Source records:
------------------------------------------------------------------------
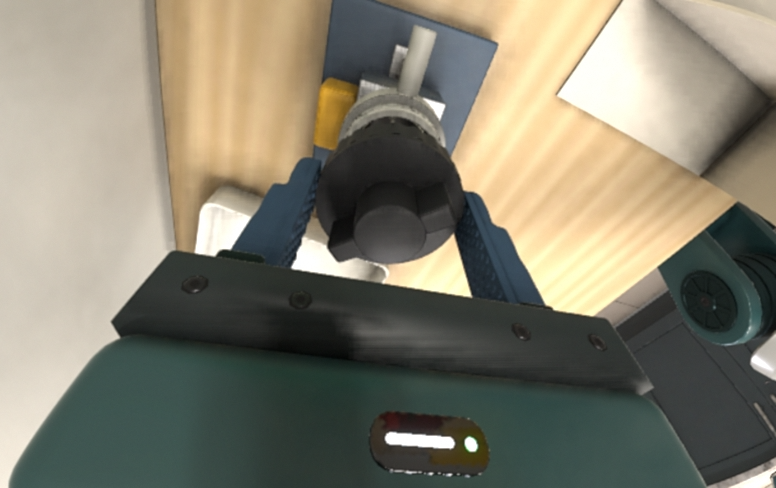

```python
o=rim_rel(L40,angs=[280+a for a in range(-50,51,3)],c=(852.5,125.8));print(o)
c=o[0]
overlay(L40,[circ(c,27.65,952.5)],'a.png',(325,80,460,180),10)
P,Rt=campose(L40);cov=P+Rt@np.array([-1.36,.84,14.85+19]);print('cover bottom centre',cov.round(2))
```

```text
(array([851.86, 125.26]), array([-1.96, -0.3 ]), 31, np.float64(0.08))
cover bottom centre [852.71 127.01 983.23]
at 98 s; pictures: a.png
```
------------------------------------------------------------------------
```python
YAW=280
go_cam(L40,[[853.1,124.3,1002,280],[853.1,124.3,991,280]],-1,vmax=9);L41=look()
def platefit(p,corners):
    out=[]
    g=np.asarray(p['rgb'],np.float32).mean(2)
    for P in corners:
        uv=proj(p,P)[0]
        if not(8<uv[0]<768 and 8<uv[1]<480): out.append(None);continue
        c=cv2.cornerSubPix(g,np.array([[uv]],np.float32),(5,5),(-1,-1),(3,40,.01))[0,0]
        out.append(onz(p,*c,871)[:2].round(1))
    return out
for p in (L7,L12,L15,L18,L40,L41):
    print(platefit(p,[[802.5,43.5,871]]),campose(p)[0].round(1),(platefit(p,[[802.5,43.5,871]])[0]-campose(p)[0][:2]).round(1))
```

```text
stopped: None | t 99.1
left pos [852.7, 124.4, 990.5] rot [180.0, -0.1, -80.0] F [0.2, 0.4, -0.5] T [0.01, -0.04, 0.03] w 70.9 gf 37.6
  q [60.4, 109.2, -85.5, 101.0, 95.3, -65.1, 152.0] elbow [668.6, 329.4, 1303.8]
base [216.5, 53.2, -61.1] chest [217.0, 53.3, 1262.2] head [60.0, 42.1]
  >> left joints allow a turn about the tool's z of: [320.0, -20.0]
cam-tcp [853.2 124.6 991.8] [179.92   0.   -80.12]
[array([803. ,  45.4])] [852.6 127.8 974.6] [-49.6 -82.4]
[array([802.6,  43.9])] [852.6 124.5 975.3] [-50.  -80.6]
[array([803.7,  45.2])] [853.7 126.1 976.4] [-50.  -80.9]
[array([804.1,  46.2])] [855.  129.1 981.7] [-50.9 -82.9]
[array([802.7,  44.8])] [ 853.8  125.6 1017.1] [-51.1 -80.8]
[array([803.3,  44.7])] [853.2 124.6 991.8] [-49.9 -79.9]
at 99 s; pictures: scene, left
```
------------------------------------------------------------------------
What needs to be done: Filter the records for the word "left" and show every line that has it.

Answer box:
left pos [852.7, 124.4, 990.5] rot [180.0, -0.1, -80.0] F [0.2, 0.4, -0.5] T [0.01, -0.04, 0.03] w 70.9 gf 37.6
  >> left joints allow a turn about the tool's z of: [320.0, -20.0]
at 99 s; pictures: scene, left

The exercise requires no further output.